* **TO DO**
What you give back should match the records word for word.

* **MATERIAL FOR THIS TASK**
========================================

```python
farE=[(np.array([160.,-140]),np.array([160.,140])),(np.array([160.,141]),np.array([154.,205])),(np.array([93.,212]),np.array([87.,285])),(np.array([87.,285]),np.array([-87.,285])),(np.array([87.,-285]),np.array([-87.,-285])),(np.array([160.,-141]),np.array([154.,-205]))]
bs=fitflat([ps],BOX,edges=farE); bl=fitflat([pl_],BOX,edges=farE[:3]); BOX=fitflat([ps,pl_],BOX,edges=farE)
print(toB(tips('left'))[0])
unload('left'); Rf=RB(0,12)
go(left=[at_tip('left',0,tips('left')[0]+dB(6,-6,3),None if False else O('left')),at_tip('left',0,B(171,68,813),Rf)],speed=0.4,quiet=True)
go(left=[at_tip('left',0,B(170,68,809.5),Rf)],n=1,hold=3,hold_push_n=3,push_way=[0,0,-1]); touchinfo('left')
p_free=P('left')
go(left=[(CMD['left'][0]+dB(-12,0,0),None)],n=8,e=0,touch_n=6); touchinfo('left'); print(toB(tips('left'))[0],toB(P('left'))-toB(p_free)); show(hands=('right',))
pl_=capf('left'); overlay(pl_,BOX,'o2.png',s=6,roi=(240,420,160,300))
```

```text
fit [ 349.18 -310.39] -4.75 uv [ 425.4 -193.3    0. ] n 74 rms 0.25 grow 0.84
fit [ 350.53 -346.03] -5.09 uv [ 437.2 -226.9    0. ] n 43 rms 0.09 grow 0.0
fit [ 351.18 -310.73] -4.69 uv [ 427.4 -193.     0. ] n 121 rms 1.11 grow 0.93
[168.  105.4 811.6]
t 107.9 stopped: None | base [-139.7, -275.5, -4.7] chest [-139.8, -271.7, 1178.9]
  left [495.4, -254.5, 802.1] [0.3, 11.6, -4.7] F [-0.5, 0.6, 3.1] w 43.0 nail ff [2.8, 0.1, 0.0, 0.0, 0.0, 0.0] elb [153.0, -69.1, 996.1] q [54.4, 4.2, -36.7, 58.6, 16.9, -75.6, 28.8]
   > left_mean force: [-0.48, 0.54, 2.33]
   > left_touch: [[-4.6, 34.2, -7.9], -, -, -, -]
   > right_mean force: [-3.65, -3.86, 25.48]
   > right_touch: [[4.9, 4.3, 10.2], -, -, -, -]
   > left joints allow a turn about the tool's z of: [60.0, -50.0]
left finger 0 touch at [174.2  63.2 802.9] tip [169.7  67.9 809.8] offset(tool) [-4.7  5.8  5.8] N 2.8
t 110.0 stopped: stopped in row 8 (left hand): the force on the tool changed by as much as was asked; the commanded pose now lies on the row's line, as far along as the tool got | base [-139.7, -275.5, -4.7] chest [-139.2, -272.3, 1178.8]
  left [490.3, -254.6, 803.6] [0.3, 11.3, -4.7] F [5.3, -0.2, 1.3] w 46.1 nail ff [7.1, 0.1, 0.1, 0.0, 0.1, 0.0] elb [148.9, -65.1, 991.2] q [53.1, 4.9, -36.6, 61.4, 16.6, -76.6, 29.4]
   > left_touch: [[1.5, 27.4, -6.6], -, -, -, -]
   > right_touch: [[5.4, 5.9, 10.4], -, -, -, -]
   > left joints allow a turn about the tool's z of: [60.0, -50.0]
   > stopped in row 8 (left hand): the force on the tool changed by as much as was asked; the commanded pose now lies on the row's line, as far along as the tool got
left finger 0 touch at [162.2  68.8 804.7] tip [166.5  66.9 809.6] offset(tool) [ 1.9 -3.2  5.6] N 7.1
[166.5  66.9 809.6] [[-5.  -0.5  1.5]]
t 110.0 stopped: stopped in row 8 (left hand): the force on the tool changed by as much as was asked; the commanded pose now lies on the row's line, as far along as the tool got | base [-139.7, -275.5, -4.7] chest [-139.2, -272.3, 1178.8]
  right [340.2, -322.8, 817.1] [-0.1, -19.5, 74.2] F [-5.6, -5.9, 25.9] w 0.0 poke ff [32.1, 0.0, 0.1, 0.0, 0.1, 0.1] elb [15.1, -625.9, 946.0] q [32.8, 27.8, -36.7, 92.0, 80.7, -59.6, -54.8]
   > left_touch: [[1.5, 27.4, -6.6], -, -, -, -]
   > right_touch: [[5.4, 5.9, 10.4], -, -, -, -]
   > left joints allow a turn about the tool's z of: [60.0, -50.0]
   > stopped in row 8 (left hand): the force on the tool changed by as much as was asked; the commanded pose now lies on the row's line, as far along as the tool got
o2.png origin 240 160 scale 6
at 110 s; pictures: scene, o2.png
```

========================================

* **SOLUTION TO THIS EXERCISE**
```python
farE=[(np.array([160.,-140]),np.array([160.,140])),(np.array([160.,141]),np.array([154.,205])),(np.array([93.,212]),np.array([87.,285])),(np.array([87.,285]),np.array([-87.,285])),(np.array([87.,-285]),np.array([-87.,-285])),(np.array([160.,-141]),np.array([154.,-205]))]
bs=fitflat([ps],BOX,edges=farE); bl=fitflat([pl_],BOX,edges=farE[:3]); BOX=fitflat([ps,pl_],BOX,edges=farE)
print(toB(tips('left'))[0])
unload('left'); Rf=RB(0,12)
go(left=[at_tip('left',0,tips('left')[0]+dB(6,-6,3),None if False else O('left')),at_tip('left',0,B(171,68,813),Rf)],speed=0.4,quiet=True)
go(left=[at_tip('left',0,B(170,68,809.5),Rf)],n=1,hold=3,hold_push_n=3,push_way=[0,0,-1]); touchinfo('left')
p_free=P('left')
go(left=[(CMD['left'][0]+dB(-12,0,0),None)],n=8,e=0,touch_n=6); touchinfo('left'); print(toB(tips('left'))[0],toB(P('left'))-toB(p_free)); show(hands=('right',))
pl_=capf('left'); overlay(pl_,BOX,'o2.png',s=6,roi=(240,420,160,300))
```

```text
fit [ 349.18 -310.39] -4.75 uv [ 425.4 -193.3    0. ] n 74 rms 0.25 grow 0.84
fit [ 350.53 -346.03] -5.09 uv [ 437.2 -226.9    0. ] n 43 rms 0.09 grow 0.0
fit [ 351.18 -310.73] -4.69 uv [ 427.4 -193.     0. ] n 121 rms 1.11 grow 0.93
[168.  105.4 811.6]
t 107.9 stopped: None | base [-139.7, -275.5, -4.7] chest [-139.8, -271.7, 1178.9]
  left [495.4, -254.5, 802.1] [0.3, 11.6, -4.7] F [-0.5, 0.6, 3.1] w 43.0 nail ff [2.8, 0.1, 0.0, 0.0, 0.0, 0.0] elb [153.0, -69.1, 996.1] q [54.4, 4.2, -36.7, 58.6, 16.9, -75.6, 28.8]
   > left_mean force: [-0.48, 0.54, 2.33]
   > left_touch: [[-4.6, 34.2, -7.9], -, -, -, -]
   > right_mean force: [-3.65, -3.86, 25.48]
   > right_touch: [[4.9, 4.3, 10.2], -, -, -, -]
   > left joints allow a turn about the tool's z of: [60.0, -50.0]
left finger 0 touch at [174.2  63.2 802.9] tip [169.7  67.9 809.8] offset(tool) [-4.7  5.8  5.8] N 2.8
t 110.0 stopped: stopped in row 8 (left hand): the force on the tool changed by as much as was asked; the commanded pose now lies on the row's line, as far along as the tool got | base [-139.7, -275.5, -4.7] chest [-139.2, -272.3, 1178.8]
  left [490.3, -254.6, 803.6] [0.3, 11.3, -4.7] F [5.3, -0.2, 1.3] w 46.1 nail ff [7.1, 0.1, 0.1, 0.0, 0.1, 0.0] elb [148.9, -65.1, 991.2] q [53.1, 4.9, -36.6, 61.4, 16.6, -76.6, 29.4]
   > left_touch: [[1.5, 27.4, -6.6], -, -, -, -]
   > right_touch: [[5.4, 5.9, 10.4], -, -, -, -]
   > left joints allow a turn about the tool's z of: [60.0, -50.0]
   > stopped in row 8 (left hand): the force on the tool changed by as much as was asked; the commanded pose now lies on the row's line, as far along as the tool got
left finger 0 touch at [162.2  68.8 804.7] tip [166.5  66.9 809.6] offset(tool) [ 1.9 -3.2  5.6] N 7.1
[166.5  66.9 809.6] [[-5.  -0.5  1.5]]
t 110.0 stopped: stopped in row 8 (left hand): the force on the tool changed by as much as was asked; the commanded pose now lies on the row's line, as far along as the tool got | base [-139.7, -275.5, -4.7] chest [-139.2, -272.3, 1178.8]
  right [340.2, -322.8, 817.1] [-0.1, -19.5, 74.2] F [-5.6, -5.9, 25.9] w 0.0 poke ff [32.1, 0.0, 0.1, 0.0, 0.1, 0.1] elb [15.1, -625.9, 946.0] q [32.8, 27.8, -36.7, 92.0, 80.7, -59.6, -54.8]
   > left_touch: [[1.5, 27.4, -6.6], -, -, -, -]
   > right_touch: [[5.4, 5.9, 10.4], -, -, -, -]
   > left joints allow a turn about the tool's z of: [60.0, -50.0]
   > stopped in row 8 (left hand): the force on the tool changed by as much as was asked; the commanded pose now lies on the row's line, as far along as the tool got
o2.png origin 240 160 scale 6
at 110 s; pictures: scene, o2.png
```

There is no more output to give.